それ以来、『これの分野は僕にはよくわからないが、君ならできるだろう』と言った前フリで、他の社員にも私の弱みを見せるような仕事の振り方をすると、何事でもおもしろいぐらい積極的に取り組んでくれました。じつはコレ、当初は過去の自己体験にヒントを得て仕掛けたものなのですが......」
そんな話の流れで、この社長から出されたその過去の体験というのが、冒頭の子供時代からの成長過程で、両親からの頼まれごとを受けた時のやりとりだったのです。
社長はそんな自己の子供時代の経験を踏まえて、まずは幹部社員に「弱み見せ指示」で積極性ややりがいを持たせる試みをして、それが定着したら次に幹部社員から部下への指示命令にも同じような「弱み見せ」的なやり方ができるような教育を施したのだと。
そんなこんなで、気がつけば1~2年で社内はグッと明るくなって風通しがよくなり、業務効率は格段に上がる、周囲の経営者がうらやむほど定着率も向上した。

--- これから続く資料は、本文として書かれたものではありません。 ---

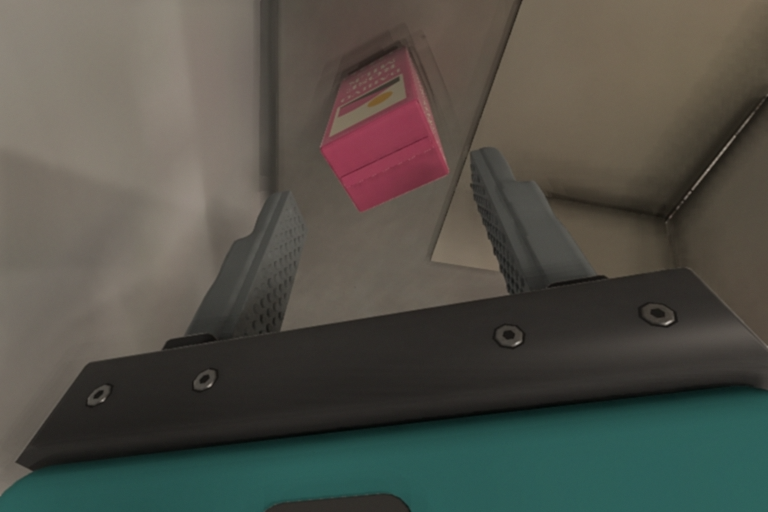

そんなお話でした。
この話はその後しばらく気になっていたのですが、そんな折も折、米国のリーダーシップ論の研究家であるフランク・カルマン氏が、このエピソードを裏付けるような持論を経営雑誌に書いているという話に偶然出くわしました。
カルマン氏の持論によれば、
「脆弱さ、弱さはリーダーシップの重要なスキルのひとつである」
と。すなわち、
「自信に満ち溢れて振舞うことは当然リーダーに欠かせない行動であるが、時に自分の弱さを見せて正直に心を開いて事実を見せることは、それと同様に重要なことである」
と言うわけです。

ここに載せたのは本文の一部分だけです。